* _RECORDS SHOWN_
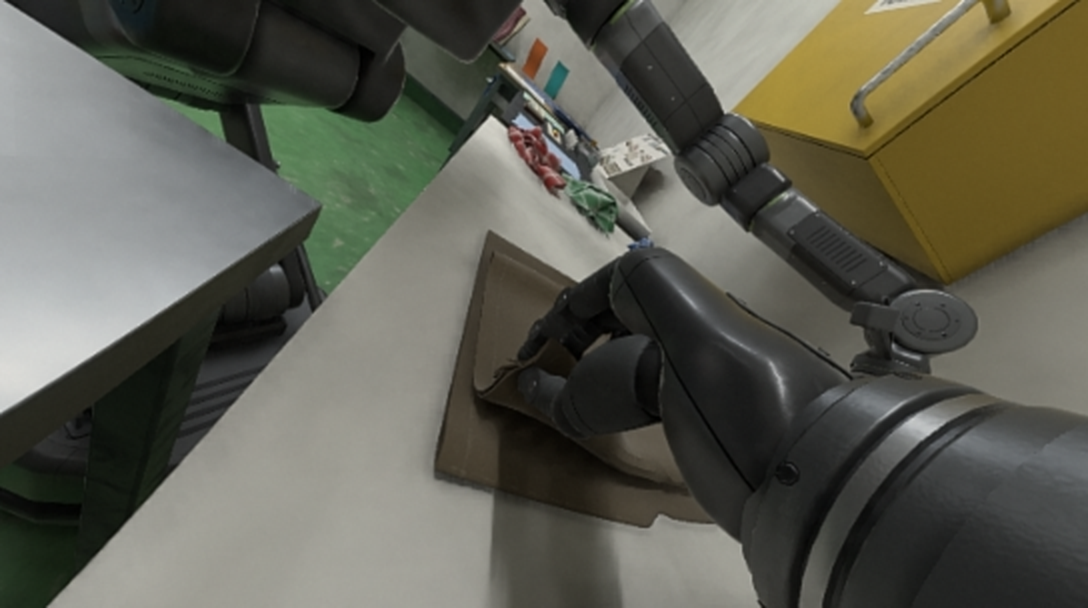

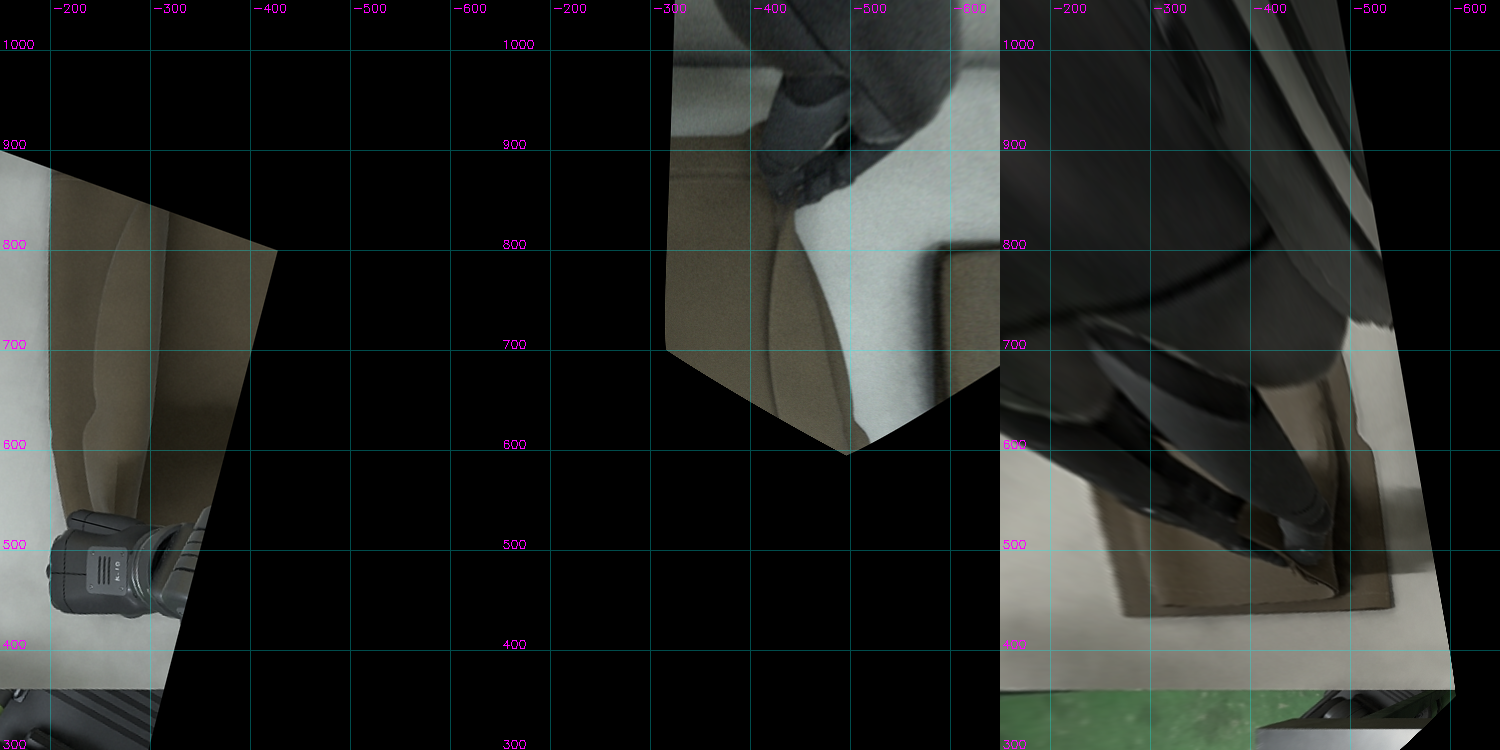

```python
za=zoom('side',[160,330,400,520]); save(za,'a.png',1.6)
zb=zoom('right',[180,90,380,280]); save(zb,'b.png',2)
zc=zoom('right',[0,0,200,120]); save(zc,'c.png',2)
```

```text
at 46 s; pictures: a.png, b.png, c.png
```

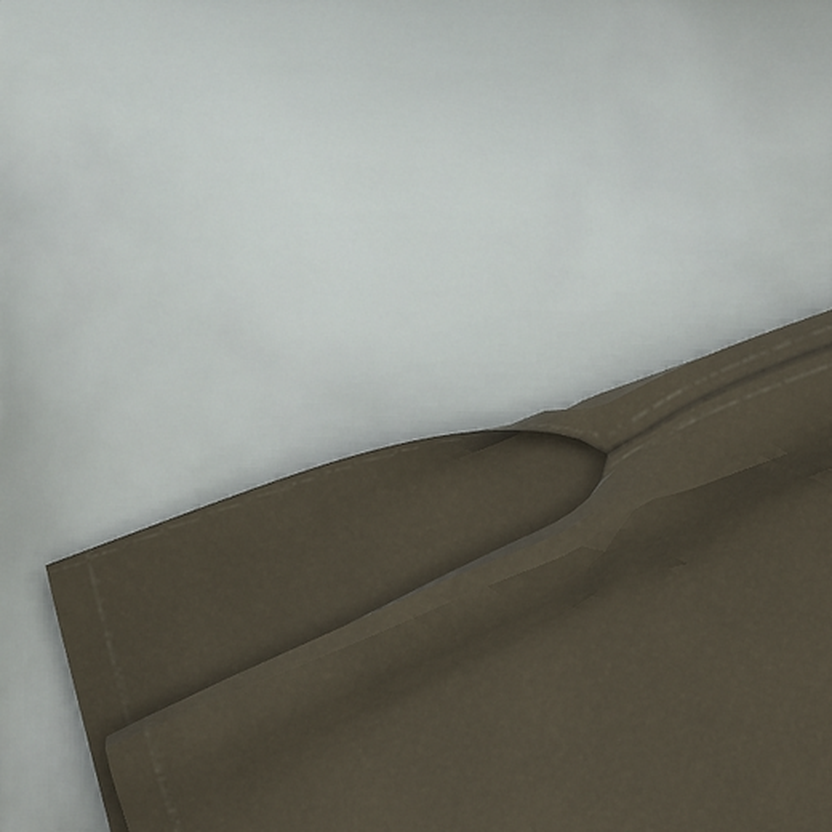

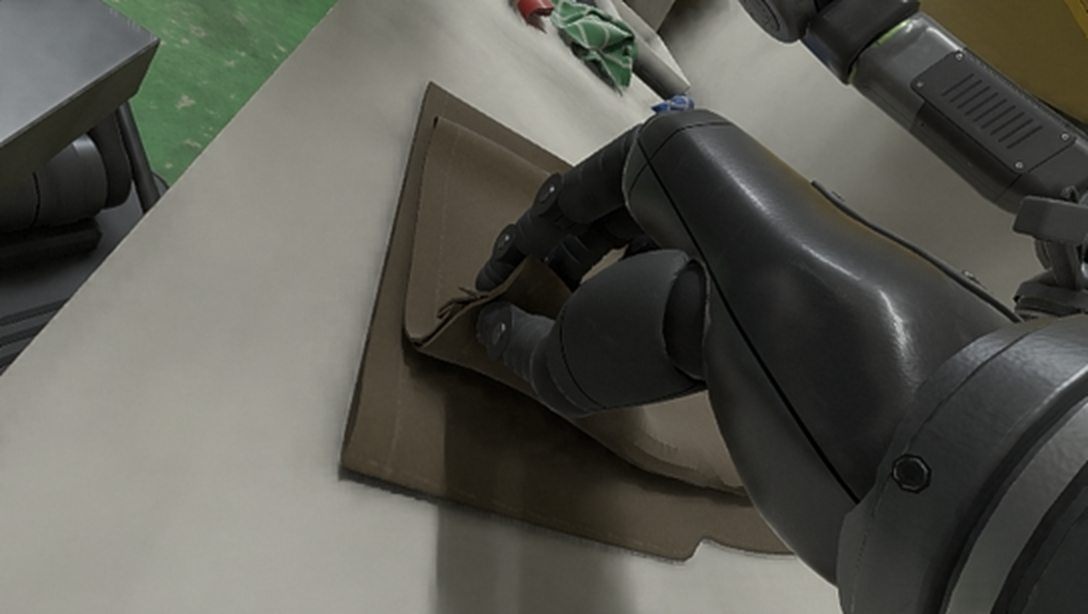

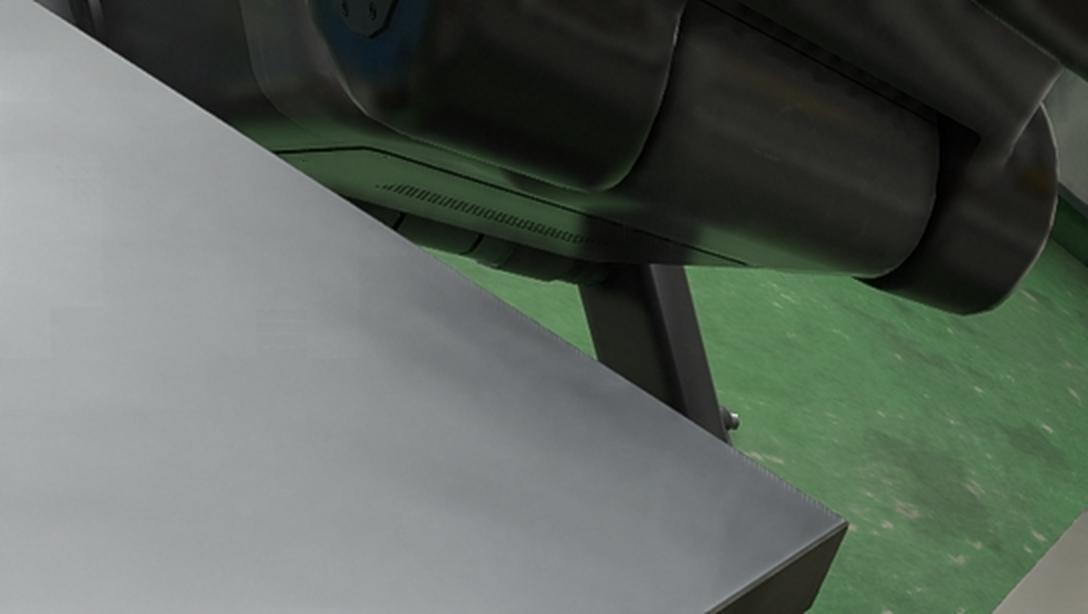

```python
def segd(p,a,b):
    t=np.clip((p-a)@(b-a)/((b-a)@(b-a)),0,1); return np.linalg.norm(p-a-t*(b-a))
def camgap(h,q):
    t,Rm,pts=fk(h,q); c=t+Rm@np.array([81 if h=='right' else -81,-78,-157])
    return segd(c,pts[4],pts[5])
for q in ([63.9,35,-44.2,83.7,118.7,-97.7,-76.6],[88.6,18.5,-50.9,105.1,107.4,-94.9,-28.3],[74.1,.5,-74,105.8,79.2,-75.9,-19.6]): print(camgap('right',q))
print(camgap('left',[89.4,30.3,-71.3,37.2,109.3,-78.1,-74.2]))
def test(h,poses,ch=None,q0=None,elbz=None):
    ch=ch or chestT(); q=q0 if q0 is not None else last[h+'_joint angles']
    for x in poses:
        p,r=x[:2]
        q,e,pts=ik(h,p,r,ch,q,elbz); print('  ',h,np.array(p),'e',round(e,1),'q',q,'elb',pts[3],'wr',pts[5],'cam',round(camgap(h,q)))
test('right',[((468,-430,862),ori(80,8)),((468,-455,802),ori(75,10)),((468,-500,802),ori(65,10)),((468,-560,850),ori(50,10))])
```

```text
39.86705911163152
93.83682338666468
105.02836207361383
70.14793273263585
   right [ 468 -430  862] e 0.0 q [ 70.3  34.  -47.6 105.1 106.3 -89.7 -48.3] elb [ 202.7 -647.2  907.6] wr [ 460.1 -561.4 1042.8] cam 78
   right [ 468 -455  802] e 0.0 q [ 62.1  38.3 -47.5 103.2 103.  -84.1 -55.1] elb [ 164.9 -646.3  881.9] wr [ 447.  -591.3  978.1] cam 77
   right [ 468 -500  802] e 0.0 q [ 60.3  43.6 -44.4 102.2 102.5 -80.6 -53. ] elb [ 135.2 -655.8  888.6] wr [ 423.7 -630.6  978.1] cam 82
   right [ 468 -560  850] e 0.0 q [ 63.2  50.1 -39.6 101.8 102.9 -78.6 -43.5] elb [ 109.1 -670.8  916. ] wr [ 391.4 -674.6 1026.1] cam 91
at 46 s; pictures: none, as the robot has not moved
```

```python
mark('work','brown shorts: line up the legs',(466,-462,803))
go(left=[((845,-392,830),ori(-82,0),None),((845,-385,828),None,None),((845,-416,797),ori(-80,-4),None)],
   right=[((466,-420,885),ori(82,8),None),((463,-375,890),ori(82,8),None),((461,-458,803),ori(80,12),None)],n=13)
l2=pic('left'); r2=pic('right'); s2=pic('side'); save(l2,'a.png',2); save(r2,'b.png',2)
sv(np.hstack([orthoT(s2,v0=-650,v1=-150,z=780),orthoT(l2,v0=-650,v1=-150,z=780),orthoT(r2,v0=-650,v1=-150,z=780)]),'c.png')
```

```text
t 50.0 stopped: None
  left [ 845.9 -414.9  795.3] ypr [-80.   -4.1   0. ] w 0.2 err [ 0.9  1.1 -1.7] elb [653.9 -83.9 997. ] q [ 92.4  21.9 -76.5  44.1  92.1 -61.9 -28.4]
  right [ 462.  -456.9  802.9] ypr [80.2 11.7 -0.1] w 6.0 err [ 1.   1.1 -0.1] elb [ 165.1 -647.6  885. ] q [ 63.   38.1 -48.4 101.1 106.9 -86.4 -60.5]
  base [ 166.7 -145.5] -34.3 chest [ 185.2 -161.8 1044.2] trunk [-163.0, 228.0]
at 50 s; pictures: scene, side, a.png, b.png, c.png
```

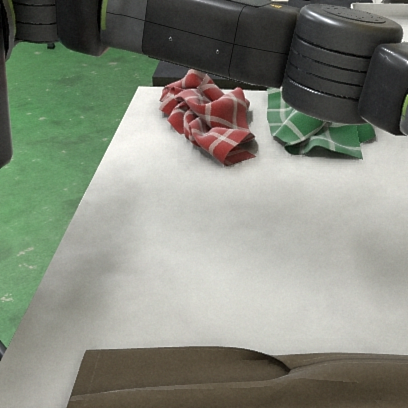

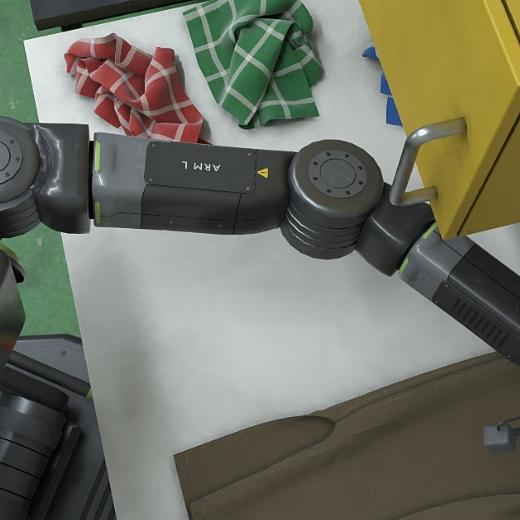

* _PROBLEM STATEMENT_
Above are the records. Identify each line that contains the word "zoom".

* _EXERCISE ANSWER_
za=zoom('side',[160,330,400,520]); save(za,'a.png',1.6)
zb=zoom('right',[180,90,380,280]); save(zb,'b.png',2)
zc=zoom('right',[0,0,200,120]); save(zc,'c.png',2)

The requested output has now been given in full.